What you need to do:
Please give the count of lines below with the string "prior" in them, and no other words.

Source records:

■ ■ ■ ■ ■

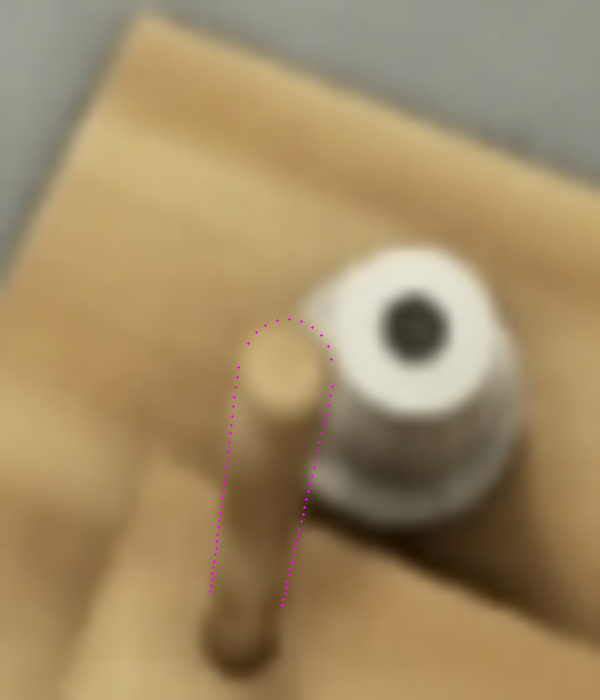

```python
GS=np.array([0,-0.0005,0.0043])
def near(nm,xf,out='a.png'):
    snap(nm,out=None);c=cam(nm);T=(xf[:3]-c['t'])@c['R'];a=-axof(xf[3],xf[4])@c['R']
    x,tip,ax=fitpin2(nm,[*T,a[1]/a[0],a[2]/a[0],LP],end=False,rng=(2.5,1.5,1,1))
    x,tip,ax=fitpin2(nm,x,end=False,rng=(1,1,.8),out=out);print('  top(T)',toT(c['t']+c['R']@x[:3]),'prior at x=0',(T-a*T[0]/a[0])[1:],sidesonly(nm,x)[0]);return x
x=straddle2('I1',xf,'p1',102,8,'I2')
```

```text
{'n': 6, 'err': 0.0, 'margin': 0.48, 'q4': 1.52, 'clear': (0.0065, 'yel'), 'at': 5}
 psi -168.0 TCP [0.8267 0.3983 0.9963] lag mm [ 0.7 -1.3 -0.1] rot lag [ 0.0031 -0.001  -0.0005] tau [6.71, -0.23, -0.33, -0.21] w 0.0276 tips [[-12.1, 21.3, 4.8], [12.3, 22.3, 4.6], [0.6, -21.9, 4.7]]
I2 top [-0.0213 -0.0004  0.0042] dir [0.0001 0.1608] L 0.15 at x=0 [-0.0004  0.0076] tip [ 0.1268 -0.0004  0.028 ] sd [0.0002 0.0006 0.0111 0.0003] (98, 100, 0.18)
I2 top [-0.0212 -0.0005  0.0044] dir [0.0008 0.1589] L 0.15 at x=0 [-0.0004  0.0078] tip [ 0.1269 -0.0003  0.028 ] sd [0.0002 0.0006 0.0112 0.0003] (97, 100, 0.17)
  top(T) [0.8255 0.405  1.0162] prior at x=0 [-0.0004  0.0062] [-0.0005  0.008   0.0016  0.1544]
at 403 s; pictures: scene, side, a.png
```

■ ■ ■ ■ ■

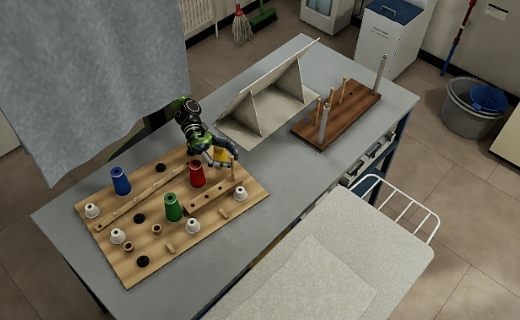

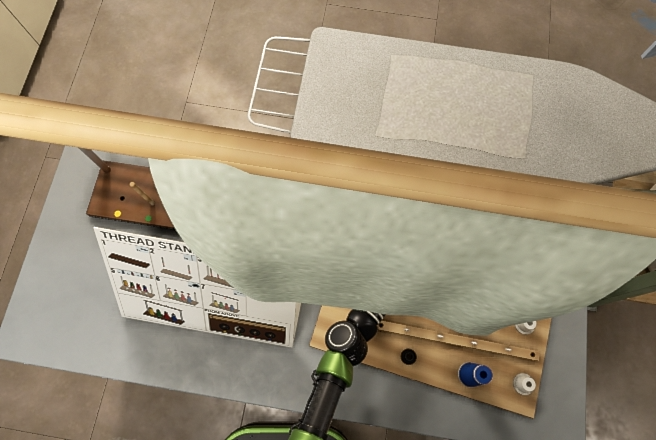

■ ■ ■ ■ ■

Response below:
2